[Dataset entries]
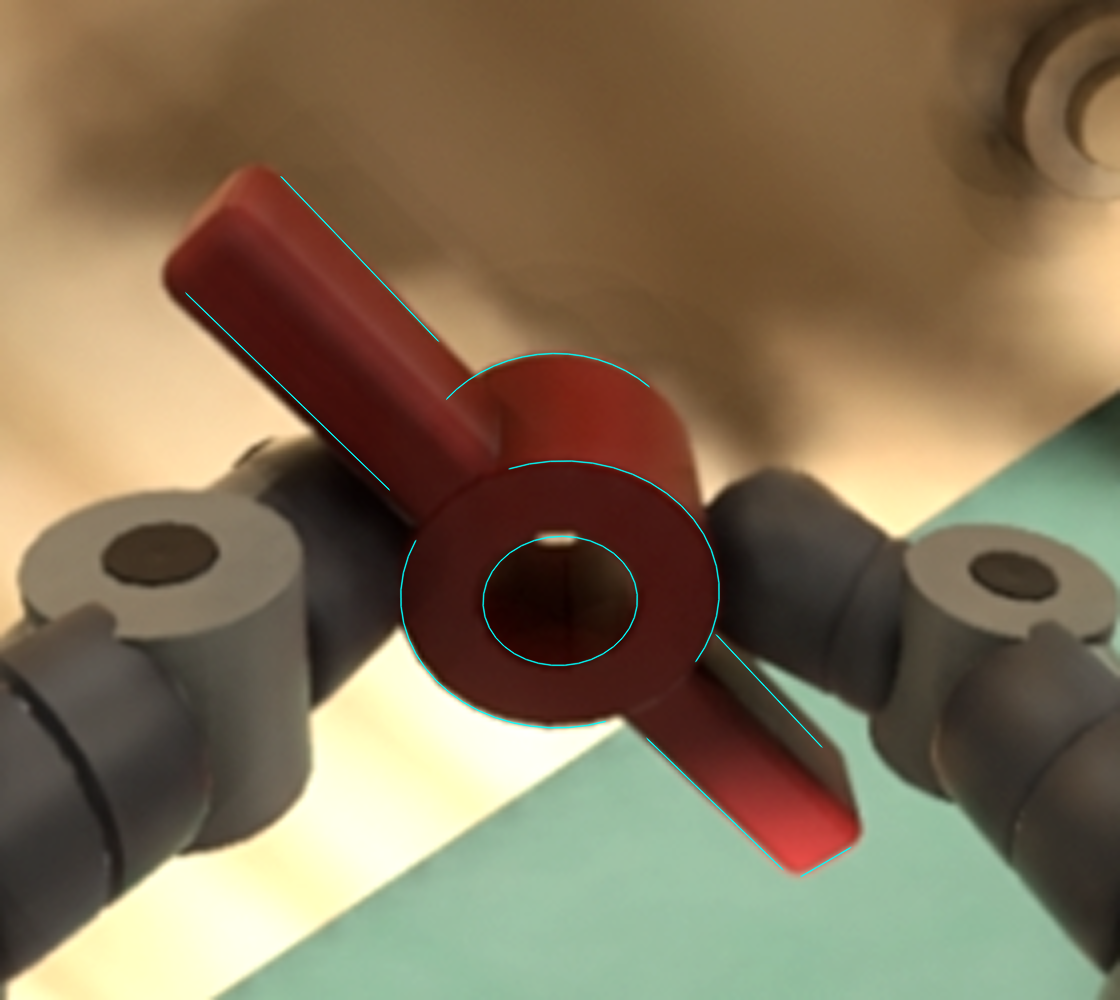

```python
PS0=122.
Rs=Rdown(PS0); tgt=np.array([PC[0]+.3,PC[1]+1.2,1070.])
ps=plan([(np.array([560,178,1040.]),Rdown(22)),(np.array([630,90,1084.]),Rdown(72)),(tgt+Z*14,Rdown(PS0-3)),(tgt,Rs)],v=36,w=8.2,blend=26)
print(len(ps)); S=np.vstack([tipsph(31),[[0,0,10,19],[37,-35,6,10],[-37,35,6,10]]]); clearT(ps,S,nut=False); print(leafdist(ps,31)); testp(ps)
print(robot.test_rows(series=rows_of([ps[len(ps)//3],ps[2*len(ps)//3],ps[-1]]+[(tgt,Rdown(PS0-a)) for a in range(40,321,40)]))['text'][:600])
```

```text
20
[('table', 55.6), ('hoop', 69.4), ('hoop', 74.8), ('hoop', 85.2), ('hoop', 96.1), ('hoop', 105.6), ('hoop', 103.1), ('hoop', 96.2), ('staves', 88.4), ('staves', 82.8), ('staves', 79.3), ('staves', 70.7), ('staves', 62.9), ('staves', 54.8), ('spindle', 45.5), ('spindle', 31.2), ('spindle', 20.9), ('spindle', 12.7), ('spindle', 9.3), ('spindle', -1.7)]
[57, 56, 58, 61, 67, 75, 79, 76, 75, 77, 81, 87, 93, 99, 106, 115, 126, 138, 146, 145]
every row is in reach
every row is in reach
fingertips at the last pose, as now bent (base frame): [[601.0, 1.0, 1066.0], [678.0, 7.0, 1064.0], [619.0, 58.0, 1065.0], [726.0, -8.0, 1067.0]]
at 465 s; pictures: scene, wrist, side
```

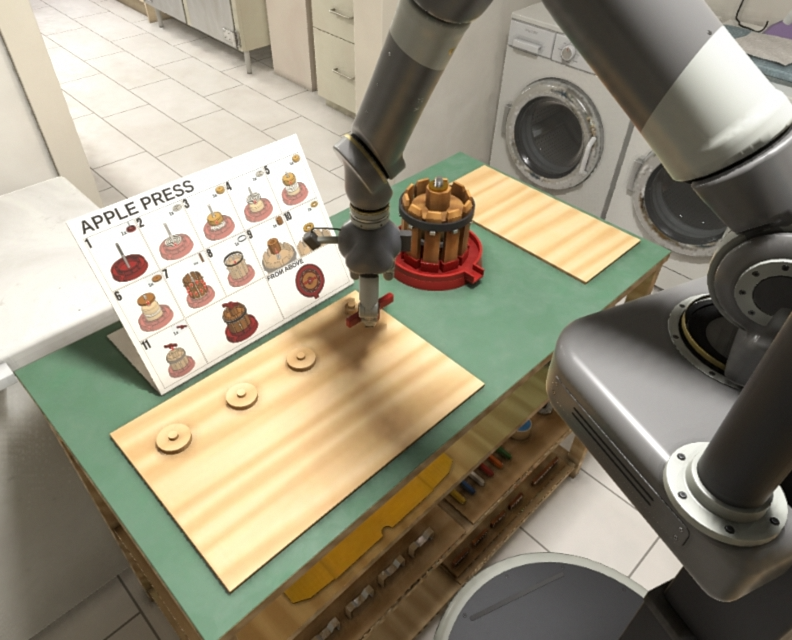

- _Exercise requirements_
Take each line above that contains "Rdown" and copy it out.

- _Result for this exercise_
Rs=Rdown(PS0); tgt=np.array([PC[0]+.3,PC[1]+1.2,1070.])
ps=plan([(np.array([560,178,1040.]),Rdown(22)),(np.array([630,90,1084.]),Rdown(72)),(tgt+Z*14,Rdown(PS0-3)),(tgt,Rs)],v=36,w=8.2,blend=26)
print(robot.test_rows(series=rows_of([ps[len(ps)//3],ps[2*len(ps)//3],ps[-1]]+[(tgt,Rdown(PS0-a)) for a in range(40,321,40)]))['text'][:600])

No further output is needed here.